Combining the training strategies covered above illustrates the advantage of cultivating a customized AI writing companion tuned to an individual author's creative process.

General AI tools accessible online tend to produce variable or unreliable results given their broad, unfocused training. But by feeding your own writing samples, favorites passages, editing changes and metadata labels, a model can better assimilate your distinctive style.

The video promises that this level of personalization ensures writing beats or snippets that integrate smoothly within a unified story or book draft. The AI grows accustomed to your unique voice, tone, structure and other literary qualities through tailored learning.

Joining a Community to Stay Ahead of AI Writing Trends

Lastly, the transcript emphasizes the value of connecting with other writers actively experimenting with AI assistants. Especially given the rapid advancement of this technology, belonging to an engaged community provides multiple benefits.

You can exchange ideas and troubleshooting strategies with peers also navigating the learning process with AI writing tools. A diverse group exploring different specialized applications ensures exposure to a range of innovative techniques.

Together, members can identify emergent best practices for leveraging AI to enhance proficiency. This feeds collective progress that is so crucial amidst an complex, fast-changing technological landscape like artificial intelligence.

FAQ

Q: Why can't we just train an AI model on books we already have?
A: Training data needs metadata and organization into small chunks of text, which is very labor intensive.

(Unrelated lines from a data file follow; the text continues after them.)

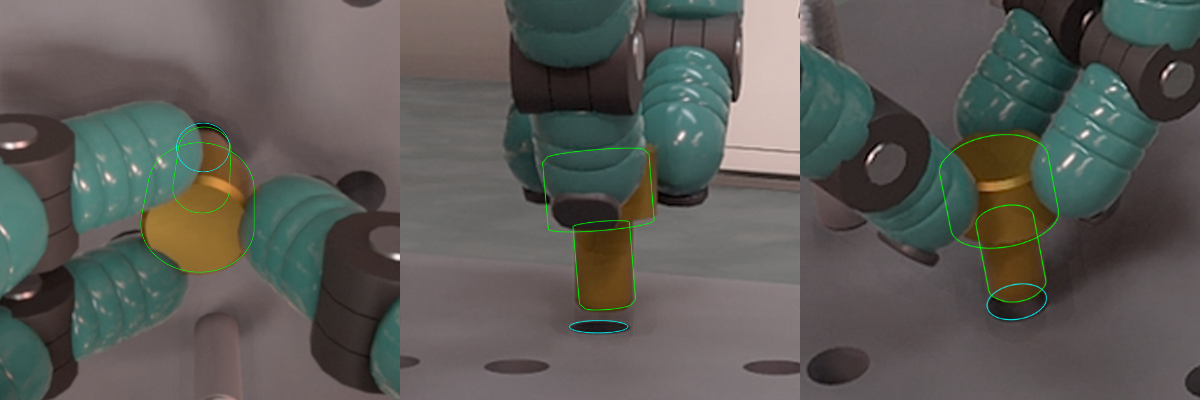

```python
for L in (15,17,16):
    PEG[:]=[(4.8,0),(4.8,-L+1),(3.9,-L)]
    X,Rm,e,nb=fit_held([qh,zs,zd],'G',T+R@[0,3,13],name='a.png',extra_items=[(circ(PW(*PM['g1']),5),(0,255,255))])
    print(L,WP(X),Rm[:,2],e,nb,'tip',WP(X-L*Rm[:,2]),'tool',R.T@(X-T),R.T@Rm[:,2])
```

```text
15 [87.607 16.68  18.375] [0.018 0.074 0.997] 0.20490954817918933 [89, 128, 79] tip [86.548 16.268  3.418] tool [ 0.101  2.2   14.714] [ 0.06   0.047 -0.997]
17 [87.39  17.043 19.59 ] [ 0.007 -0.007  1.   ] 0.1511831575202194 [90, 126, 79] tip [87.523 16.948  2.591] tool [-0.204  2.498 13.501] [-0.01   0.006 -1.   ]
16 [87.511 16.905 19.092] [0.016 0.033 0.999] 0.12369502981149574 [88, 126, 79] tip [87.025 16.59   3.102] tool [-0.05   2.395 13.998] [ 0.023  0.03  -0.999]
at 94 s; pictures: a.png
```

Q: What is the ideal word count for prompts to AI?
A: 300-500 words tends to keep AI on track without overwhelming it.

Q: How can we improve an AI assistant's writing over time?
A: Provide edits and feedback so the AI can learn iteratively from your style.

Q: What are the benefits of training your own AI writing assistant?
A: You can customize it for your genre, voice, characters, and writing style.

Q: Why join a community focused on AI writing?
A: To collaborate, stay on top of new developments, and avoid being left behind as the technology advances.